Maybe gathering next to the swimming pool instead of inside it is the sort of thing you should expect at a beach hotel that has no beach. Maybe the fence that keeps the beach in the background, that keeps the sublime majestic vastness of the ocean at bay, at arm’s length, maybe all of that serves to remind you to stay out of the water altogether. Maybe the swimming pool is an unspoken détente between the unpredictability of water and the human need for place-making, for asserting our personhood simply by commandeering the room.
Ghana hasn’t turned every building into a mini-fortress, as Kenya has, so it’s easy enough to get access to the pool from the street. But the staff make sure that no one enters the tableau unless they’re paying customers at the hotel restaurant. There is a fee to swim—I don’t know how much—so uniformed staff members approach anyone who hasn’t paid and isn’t eating. If one of the couples or families that haven’t paid to swim tries to ease into a lounge chair, after taking their selfie, they are quietly asked to move along.
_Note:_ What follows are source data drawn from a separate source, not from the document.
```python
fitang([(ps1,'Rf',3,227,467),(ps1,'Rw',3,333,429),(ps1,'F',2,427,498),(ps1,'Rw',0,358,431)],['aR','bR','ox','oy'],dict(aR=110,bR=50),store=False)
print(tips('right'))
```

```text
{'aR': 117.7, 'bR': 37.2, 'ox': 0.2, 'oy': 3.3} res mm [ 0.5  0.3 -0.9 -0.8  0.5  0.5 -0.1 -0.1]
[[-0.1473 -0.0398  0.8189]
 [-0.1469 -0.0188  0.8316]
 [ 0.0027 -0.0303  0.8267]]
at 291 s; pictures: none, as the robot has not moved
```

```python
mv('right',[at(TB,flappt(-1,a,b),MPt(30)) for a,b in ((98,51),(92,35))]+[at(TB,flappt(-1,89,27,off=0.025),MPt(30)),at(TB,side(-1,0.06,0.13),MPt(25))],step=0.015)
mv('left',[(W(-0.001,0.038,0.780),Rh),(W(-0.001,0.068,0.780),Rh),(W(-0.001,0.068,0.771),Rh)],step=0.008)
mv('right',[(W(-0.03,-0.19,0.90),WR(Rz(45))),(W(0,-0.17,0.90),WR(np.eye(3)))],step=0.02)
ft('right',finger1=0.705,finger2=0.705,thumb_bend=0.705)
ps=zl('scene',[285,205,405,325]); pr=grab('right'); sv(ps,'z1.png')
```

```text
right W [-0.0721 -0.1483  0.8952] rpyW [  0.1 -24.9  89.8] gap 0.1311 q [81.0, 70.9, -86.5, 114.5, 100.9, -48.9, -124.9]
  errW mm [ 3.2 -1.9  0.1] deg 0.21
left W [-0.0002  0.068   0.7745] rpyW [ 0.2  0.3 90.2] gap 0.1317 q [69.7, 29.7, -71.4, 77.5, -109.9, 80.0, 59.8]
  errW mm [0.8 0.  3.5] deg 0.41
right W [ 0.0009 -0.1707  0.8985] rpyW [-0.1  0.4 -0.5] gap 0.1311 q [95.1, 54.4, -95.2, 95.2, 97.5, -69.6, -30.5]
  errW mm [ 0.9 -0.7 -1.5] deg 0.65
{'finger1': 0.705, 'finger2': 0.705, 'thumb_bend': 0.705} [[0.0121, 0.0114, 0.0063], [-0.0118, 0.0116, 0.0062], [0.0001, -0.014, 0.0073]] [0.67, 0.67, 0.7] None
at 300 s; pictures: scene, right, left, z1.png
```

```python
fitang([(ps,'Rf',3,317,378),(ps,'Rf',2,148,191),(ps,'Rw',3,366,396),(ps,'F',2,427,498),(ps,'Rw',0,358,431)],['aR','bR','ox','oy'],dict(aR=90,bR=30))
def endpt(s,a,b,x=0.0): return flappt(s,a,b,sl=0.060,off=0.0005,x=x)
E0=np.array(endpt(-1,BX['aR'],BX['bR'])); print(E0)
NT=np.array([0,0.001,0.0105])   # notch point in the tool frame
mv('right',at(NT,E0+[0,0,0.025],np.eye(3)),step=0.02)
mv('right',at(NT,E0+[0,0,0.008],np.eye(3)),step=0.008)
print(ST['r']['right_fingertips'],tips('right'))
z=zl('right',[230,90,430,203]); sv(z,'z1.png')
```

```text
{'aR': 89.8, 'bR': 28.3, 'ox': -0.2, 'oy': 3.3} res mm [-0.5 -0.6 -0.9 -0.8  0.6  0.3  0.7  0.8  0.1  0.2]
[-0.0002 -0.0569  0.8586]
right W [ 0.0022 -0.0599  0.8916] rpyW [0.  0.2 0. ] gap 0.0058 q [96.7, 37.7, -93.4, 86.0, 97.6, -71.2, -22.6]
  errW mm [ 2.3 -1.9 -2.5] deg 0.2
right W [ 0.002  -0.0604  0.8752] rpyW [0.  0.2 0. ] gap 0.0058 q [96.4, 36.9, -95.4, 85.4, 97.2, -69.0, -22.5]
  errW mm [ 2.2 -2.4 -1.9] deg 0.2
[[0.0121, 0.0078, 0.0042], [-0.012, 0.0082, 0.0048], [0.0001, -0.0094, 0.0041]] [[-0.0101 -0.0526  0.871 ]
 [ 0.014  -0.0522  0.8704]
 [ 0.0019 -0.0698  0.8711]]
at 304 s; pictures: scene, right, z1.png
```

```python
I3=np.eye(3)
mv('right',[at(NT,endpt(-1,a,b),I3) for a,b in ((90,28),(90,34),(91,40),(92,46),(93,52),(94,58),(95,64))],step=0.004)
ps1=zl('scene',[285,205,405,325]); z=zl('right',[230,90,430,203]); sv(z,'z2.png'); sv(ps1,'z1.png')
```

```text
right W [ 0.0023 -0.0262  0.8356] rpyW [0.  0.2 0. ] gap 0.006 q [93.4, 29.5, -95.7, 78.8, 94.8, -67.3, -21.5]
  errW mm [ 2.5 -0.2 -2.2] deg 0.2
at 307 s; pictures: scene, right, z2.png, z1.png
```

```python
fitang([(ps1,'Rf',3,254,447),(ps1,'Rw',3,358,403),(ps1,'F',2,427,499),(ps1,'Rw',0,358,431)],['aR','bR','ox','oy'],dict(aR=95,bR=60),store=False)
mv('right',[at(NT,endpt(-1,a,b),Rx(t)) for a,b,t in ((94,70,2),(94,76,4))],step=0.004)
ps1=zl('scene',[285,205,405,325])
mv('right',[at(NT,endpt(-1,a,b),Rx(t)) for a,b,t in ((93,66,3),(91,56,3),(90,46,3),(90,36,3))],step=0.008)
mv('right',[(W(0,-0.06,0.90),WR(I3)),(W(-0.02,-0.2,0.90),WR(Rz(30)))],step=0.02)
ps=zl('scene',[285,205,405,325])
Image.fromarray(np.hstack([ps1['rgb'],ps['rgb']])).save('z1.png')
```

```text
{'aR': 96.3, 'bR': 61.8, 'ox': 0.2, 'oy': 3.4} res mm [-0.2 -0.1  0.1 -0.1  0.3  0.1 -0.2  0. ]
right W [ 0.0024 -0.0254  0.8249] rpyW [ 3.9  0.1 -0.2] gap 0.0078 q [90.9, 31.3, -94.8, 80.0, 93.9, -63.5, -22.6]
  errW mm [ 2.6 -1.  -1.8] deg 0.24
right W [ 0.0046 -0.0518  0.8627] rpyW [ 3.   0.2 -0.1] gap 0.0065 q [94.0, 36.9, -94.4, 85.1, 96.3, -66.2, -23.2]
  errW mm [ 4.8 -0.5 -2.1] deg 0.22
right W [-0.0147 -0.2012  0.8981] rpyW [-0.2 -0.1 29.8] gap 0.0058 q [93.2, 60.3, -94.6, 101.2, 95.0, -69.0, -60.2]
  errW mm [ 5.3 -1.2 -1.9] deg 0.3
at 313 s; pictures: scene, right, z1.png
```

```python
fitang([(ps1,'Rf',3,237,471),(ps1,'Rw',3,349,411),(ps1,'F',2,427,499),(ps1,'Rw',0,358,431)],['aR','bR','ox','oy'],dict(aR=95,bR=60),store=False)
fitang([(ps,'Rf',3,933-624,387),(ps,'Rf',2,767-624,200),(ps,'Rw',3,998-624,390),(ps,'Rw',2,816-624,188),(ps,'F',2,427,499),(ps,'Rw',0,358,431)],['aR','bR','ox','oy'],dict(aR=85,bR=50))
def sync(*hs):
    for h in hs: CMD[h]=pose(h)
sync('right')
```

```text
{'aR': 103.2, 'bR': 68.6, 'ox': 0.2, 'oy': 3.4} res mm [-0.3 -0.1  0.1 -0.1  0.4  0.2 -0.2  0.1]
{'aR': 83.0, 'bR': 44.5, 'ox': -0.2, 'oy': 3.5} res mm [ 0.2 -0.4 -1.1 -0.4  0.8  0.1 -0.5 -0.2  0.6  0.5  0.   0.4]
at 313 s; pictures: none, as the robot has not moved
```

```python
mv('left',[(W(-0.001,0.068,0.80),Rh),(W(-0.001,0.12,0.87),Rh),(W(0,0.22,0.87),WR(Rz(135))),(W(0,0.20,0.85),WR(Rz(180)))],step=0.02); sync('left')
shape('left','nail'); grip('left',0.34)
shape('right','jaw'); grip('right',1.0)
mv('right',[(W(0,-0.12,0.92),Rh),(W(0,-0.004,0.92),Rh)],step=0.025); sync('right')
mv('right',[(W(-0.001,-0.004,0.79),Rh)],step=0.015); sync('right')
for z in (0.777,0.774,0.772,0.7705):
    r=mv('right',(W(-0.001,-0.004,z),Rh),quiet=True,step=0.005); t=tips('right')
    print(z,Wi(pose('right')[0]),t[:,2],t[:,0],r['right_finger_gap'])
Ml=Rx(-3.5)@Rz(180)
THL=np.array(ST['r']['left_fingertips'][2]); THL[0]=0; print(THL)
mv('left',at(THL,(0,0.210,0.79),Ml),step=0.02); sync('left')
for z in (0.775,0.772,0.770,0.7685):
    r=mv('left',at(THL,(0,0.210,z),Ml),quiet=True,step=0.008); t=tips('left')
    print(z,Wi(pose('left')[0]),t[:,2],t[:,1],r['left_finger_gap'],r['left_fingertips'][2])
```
This swimming pool exists at an interesting crossroads between the private and the public. It literally lies between the public street and the public beach, a kind of frontier territory that has been claimed for the hotel but must remain at least accessible in order to sustain itself. The food, drinks, and the swimming pool fees keep the hotel running, after all. It invites the public to participate but sets the very strict terms in which the participation can happen, enforcing penalties severely. It also blurs the line between the human as a commodity and as a person. Every perfect selfie tagged on social media is a free advertisement for the hotel—a free billboard for a place that won’t even let you sit while you watch the water pulsate against the blue and white tiles.
No, the poolside is not a public space; people can access it, but just for pictures, for proof that they were once at the swimming pool at the beach hotel that has no beach.